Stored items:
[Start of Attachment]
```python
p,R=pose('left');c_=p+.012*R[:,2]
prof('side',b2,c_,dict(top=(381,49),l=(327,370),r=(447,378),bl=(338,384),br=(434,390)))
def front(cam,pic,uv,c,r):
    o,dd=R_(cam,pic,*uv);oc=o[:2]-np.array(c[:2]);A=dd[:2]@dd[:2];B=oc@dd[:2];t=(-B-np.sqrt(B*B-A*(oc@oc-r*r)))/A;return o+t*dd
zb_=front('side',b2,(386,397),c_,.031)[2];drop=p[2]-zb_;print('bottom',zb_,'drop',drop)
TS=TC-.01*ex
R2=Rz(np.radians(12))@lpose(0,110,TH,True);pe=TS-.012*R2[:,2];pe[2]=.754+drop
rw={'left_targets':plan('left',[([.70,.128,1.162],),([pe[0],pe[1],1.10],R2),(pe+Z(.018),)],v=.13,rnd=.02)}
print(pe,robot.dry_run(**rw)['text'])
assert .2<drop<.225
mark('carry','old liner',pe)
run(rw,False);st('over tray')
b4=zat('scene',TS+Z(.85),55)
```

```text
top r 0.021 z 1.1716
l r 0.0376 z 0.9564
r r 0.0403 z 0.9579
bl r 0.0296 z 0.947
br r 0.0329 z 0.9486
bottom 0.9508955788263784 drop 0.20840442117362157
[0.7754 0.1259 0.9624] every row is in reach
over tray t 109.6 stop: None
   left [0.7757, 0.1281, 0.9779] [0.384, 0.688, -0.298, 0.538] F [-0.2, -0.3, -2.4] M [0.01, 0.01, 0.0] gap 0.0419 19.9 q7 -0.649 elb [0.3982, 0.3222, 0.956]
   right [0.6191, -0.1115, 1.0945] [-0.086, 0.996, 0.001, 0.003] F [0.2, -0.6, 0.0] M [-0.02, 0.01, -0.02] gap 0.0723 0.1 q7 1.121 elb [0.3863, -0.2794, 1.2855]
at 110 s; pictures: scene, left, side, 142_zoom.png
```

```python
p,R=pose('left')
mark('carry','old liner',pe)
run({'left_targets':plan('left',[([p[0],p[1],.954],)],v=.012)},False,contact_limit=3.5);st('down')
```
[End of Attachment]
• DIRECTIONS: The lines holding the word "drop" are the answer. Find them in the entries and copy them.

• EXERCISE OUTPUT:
zb_=front('side',b2,(386,397),c_,.031)[2];drop=p[2]-zb_;print('bottom',zb_,'drop',drop)
R2=Rz(np.radians(12))@lpose(0,110,TH,True);pe=TS-.012*R2[:,2];pe[2]=.754+drop
assert .2<drop<.225
bottom 0.9508955788263784 drop 0.20840442117362157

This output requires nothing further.